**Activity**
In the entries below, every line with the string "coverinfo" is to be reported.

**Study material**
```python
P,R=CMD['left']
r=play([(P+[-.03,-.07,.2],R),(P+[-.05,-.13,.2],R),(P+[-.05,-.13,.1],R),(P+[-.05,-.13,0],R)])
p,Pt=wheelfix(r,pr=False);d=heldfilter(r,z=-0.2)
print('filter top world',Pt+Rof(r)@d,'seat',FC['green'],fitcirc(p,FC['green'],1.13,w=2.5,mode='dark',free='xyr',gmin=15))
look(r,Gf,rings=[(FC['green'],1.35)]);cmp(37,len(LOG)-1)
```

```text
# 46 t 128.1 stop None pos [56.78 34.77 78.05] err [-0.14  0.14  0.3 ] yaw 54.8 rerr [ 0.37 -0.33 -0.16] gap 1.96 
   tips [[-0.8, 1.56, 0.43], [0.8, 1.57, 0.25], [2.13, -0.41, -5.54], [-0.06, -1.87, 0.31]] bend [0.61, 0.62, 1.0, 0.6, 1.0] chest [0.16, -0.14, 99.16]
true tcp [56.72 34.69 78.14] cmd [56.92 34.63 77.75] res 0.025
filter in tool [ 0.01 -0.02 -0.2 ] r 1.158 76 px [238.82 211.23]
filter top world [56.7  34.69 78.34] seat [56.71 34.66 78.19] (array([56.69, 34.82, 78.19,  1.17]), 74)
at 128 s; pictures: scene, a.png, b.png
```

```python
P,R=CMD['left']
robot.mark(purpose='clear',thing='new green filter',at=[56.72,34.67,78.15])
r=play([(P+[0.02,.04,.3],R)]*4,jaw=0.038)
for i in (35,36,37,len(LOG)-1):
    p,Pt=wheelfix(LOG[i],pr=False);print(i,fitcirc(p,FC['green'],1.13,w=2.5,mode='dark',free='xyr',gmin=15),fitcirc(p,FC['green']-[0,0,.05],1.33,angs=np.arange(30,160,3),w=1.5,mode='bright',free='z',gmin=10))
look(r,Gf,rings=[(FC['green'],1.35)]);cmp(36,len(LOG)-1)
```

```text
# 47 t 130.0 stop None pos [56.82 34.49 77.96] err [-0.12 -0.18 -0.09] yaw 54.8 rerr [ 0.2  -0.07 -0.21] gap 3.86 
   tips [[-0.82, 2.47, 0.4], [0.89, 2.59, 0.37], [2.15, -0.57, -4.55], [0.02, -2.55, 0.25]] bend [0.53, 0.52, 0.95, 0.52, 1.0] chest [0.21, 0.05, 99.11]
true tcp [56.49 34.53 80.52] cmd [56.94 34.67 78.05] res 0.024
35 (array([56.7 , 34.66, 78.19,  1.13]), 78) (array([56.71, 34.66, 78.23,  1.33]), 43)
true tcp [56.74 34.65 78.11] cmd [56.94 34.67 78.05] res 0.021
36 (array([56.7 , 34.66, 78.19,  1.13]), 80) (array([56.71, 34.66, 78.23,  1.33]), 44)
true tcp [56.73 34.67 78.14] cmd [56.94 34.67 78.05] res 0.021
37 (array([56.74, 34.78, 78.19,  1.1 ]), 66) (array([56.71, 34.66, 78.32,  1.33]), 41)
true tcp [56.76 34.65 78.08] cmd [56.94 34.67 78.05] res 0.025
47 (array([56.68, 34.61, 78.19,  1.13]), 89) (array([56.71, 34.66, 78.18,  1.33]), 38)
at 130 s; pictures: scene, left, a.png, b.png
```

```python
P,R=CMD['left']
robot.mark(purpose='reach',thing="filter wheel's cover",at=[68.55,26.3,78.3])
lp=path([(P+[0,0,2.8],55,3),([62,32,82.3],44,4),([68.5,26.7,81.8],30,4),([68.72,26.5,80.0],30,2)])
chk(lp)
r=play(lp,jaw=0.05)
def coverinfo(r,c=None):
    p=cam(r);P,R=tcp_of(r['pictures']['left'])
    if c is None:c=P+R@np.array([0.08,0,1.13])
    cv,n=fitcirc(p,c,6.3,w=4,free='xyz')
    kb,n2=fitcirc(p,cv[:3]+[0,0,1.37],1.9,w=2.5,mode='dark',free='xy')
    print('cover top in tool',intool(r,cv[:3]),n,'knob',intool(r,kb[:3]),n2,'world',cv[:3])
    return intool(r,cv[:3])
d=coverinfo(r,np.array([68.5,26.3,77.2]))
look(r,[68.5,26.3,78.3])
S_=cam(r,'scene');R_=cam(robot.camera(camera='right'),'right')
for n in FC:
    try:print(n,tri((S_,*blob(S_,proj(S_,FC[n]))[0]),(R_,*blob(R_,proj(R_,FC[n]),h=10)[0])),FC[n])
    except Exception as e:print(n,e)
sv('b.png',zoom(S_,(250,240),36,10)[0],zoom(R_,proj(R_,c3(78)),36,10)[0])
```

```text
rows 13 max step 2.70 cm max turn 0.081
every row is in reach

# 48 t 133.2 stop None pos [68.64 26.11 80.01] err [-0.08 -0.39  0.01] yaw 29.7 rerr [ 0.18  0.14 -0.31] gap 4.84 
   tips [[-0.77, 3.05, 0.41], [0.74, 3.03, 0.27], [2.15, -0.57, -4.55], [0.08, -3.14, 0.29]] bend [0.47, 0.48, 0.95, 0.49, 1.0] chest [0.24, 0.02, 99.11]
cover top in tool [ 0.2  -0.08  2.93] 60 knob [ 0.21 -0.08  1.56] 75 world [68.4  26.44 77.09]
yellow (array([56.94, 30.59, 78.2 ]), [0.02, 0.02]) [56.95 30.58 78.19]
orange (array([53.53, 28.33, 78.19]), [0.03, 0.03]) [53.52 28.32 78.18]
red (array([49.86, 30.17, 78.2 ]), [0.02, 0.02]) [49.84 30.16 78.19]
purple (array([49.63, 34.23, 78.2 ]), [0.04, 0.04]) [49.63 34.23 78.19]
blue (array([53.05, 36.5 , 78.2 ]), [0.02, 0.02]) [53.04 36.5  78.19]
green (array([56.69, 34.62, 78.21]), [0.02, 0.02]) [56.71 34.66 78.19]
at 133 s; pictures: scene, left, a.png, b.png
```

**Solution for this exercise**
def coverinfo(r,c=None):
d=coverinfo(r,np.array([68.5,26.3,77.2]))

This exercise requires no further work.